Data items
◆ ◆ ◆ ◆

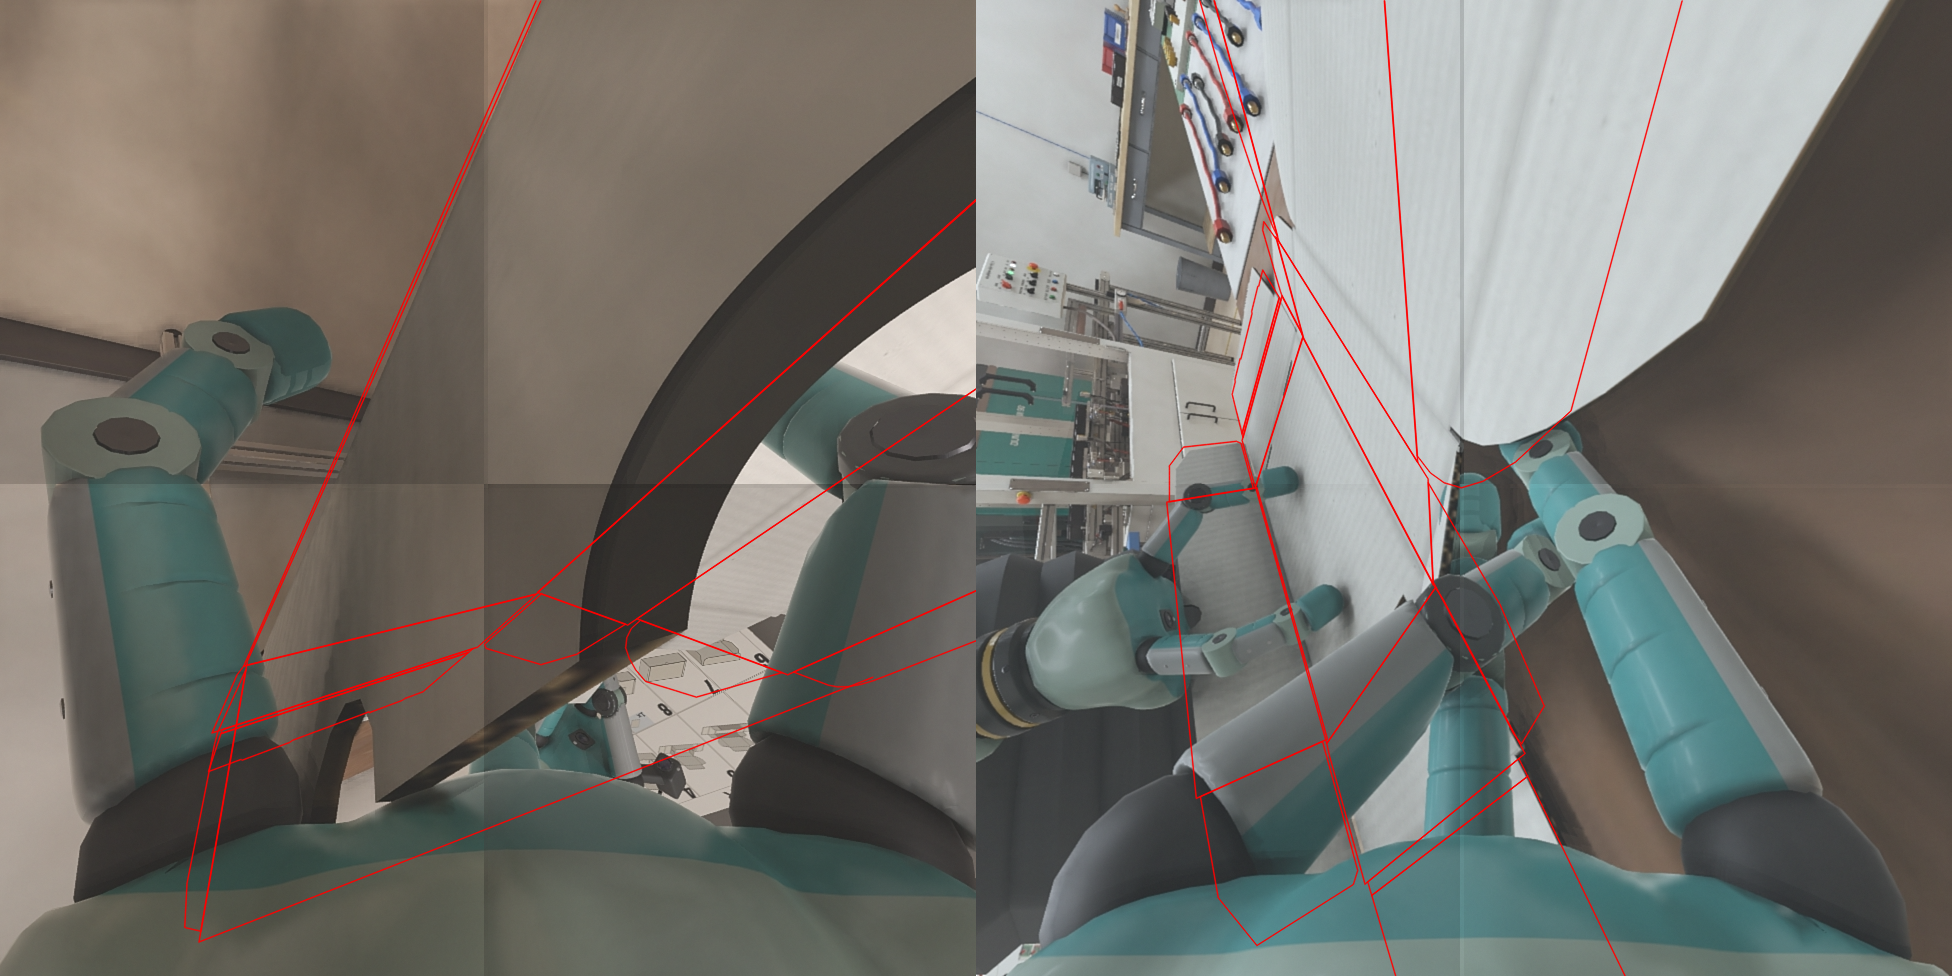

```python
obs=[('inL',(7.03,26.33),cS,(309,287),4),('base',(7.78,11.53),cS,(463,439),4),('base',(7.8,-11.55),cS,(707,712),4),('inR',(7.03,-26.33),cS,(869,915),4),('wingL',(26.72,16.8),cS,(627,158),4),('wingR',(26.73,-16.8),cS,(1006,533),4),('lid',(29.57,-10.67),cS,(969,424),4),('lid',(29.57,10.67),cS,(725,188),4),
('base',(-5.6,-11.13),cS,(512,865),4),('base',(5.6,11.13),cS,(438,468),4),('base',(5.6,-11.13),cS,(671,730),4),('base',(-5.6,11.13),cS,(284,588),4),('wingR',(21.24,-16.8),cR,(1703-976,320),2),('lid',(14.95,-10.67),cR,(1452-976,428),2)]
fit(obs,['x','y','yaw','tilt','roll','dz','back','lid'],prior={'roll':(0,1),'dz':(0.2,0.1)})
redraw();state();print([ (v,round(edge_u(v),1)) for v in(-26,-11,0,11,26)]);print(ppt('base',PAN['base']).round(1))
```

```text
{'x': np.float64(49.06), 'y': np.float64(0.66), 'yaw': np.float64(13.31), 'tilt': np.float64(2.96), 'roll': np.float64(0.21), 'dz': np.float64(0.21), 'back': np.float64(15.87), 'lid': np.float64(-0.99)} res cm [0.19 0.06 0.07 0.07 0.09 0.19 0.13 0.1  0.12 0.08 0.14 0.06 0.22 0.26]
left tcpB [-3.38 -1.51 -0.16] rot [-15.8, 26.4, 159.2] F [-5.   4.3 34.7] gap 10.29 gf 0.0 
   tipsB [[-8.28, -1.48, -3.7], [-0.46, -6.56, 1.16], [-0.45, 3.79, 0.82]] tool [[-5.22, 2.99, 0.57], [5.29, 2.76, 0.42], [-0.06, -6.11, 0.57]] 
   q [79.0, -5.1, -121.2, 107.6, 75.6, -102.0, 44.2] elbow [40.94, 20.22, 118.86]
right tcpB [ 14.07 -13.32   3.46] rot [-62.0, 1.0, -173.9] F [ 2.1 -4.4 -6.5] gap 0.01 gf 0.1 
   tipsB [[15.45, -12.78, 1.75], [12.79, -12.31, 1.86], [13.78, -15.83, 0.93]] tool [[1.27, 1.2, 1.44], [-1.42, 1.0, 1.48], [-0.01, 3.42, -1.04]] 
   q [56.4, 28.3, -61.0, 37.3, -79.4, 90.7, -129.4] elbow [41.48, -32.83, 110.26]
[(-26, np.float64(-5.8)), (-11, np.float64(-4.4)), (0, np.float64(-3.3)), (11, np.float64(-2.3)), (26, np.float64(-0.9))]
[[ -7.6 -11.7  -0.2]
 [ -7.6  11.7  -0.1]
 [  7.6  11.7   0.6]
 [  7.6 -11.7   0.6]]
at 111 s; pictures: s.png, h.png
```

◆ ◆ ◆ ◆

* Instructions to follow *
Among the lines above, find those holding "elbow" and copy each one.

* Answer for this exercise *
   q [79.0, -5.1, -121.2, 107.6, 75.6, -102.0, 44.2] elbow [40.94, 20.22, 118.86]
   q [56.4, 28.3, -61.0, 37.3, -79.4, 90.7, -129.4] elbow [41.48, -32.83, 110.26]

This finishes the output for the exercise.